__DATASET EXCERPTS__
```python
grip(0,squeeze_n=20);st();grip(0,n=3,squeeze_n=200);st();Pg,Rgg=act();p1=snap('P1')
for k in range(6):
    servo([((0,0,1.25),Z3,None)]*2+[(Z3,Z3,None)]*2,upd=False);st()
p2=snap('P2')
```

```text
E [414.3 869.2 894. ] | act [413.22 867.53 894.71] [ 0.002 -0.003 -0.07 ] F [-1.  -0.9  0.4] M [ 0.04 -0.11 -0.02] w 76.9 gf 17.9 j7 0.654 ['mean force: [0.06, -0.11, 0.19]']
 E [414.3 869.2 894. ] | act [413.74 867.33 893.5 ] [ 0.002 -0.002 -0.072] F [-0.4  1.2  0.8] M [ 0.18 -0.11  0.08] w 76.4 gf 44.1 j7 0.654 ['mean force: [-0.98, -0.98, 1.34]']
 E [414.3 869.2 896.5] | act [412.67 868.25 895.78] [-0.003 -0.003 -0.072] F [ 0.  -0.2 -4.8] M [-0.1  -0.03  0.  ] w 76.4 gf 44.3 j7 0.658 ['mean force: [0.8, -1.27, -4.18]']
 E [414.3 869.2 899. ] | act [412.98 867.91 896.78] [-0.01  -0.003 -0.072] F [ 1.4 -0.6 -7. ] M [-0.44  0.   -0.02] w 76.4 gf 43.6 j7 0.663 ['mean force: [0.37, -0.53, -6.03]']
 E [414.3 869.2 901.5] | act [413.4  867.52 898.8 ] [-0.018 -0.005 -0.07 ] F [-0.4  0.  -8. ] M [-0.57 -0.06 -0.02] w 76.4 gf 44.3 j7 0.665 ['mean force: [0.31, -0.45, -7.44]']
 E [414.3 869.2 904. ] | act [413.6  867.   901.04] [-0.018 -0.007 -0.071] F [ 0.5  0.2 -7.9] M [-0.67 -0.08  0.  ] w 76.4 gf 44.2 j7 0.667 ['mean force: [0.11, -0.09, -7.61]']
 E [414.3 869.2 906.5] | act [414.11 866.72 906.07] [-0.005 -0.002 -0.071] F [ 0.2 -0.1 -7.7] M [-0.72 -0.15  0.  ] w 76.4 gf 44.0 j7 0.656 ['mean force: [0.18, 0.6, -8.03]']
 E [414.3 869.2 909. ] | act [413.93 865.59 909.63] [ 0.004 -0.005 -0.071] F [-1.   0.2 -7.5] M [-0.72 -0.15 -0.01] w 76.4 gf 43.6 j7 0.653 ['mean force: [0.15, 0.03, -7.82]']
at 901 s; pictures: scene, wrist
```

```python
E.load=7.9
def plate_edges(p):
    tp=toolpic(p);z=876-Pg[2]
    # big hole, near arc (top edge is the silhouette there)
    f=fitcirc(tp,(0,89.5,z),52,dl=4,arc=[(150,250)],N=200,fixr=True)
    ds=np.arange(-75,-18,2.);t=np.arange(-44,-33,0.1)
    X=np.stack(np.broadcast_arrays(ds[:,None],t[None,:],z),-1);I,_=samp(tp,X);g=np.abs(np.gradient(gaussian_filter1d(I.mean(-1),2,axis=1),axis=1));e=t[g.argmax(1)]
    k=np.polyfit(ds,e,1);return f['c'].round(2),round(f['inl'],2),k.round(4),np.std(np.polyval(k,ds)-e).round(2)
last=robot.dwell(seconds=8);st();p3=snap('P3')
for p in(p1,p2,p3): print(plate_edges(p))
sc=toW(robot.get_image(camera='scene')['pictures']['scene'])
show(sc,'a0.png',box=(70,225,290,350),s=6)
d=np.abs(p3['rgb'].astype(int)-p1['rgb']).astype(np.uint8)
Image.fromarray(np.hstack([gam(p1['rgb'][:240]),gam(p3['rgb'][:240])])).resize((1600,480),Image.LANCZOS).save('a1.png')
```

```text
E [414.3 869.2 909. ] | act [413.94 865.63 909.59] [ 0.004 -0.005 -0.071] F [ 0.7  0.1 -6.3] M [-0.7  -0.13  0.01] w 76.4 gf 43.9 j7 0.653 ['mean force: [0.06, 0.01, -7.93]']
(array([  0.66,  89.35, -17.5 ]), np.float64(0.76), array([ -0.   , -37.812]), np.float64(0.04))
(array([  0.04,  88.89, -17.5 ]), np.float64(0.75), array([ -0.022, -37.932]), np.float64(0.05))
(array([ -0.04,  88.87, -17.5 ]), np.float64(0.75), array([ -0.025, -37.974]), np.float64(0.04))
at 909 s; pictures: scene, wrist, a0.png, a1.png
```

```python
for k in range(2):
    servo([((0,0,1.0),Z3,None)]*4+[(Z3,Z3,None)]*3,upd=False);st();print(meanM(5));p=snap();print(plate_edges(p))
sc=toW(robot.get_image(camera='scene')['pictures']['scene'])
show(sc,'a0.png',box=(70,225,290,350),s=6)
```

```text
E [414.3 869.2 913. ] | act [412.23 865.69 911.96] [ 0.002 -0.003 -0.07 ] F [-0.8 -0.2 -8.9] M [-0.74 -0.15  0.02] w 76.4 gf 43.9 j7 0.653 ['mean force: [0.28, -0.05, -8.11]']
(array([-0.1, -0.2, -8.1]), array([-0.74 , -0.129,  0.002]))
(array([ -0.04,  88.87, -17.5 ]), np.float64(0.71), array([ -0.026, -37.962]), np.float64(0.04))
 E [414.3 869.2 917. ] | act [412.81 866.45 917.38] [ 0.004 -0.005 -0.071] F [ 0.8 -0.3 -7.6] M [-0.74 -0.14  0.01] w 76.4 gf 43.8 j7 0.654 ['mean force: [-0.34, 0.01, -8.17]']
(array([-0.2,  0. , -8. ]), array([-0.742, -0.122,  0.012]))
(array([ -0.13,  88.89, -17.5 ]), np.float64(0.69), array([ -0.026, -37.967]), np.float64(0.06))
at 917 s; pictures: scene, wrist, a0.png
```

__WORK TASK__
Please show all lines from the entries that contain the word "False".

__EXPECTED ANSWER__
    servo([((0,0,1.25),Z3,None)]*2+[(Z3,Z3,None)]*2,upd=False);st()
    servo([((0,0,1.0),Z3,None)]*4+[(Z3,Z3,None)]*3,upd=False);st();print(meanM(5));p=snap();print(plate_edges(p))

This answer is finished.